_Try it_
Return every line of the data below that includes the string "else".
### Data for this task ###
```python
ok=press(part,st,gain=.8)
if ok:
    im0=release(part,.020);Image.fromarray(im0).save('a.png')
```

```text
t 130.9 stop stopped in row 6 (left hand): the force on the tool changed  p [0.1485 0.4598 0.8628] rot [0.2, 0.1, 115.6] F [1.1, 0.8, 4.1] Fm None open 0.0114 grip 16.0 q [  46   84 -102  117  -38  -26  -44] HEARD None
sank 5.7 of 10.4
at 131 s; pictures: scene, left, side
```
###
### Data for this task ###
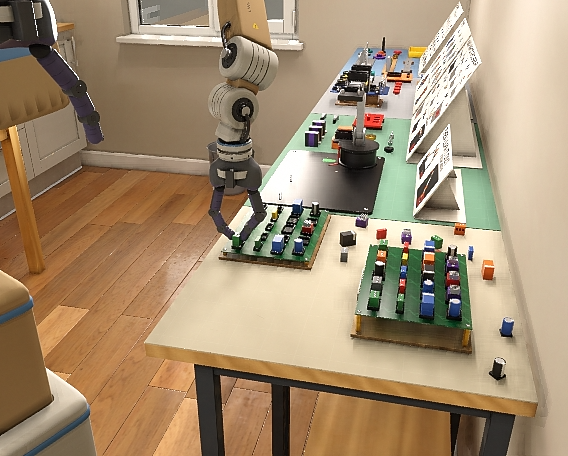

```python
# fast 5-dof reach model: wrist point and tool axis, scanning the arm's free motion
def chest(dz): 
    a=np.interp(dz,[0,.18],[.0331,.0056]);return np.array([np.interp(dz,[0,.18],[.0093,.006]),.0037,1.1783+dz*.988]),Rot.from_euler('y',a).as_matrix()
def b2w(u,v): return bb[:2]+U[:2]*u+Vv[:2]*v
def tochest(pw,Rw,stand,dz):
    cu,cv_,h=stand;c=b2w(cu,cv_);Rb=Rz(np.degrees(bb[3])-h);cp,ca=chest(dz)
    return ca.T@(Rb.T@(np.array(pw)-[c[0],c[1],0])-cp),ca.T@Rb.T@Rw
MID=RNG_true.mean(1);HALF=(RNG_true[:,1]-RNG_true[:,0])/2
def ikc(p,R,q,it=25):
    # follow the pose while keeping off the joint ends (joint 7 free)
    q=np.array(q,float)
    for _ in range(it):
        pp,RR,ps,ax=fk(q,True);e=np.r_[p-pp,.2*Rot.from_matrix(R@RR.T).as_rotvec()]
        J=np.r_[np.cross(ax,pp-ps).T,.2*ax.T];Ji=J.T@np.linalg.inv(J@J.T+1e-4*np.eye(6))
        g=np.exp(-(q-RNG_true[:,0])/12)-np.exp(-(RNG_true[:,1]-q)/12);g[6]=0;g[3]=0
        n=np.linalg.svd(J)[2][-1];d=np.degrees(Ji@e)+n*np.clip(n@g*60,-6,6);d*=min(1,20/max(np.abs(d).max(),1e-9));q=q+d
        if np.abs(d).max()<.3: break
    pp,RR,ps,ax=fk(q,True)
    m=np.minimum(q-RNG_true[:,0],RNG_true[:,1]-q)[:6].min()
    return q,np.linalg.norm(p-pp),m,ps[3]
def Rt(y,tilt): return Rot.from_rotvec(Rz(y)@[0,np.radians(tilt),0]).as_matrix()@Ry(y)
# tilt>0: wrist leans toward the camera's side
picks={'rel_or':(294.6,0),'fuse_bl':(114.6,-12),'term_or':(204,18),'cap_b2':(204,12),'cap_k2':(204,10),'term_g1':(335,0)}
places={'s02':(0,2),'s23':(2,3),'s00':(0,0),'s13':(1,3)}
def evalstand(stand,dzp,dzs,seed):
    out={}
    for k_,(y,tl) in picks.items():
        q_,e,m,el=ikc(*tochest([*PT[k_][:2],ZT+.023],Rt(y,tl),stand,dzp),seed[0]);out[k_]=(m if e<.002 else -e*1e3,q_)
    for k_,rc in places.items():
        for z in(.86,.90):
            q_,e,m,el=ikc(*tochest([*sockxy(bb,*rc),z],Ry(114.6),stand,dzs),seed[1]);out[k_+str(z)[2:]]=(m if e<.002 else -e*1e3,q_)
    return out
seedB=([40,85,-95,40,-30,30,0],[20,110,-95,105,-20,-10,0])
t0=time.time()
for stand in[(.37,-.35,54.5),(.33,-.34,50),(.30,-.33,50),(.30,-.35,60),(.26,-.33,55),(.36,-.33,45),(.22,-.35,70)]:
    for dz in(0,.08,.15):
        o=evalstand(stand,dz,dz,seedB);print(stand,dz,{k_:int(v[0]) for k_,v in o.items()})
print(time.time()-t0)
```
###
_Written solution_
        q_,e,m,el=ikc(*tochest([*PT[k_][:2],ZT+.023],Rt(y,tl),stand,dzp),seed[0]);out[k_]=(m if e<.002 else -e*1e3,q_)
            q_,e,m,el=ikc(*tochest([*sockxy(bb,*rc),z],Ry(114.6),stand,dzs),seed[1]);out[k_+str(z)[2:]]=(m if e<.002 else -e*1e3,q_)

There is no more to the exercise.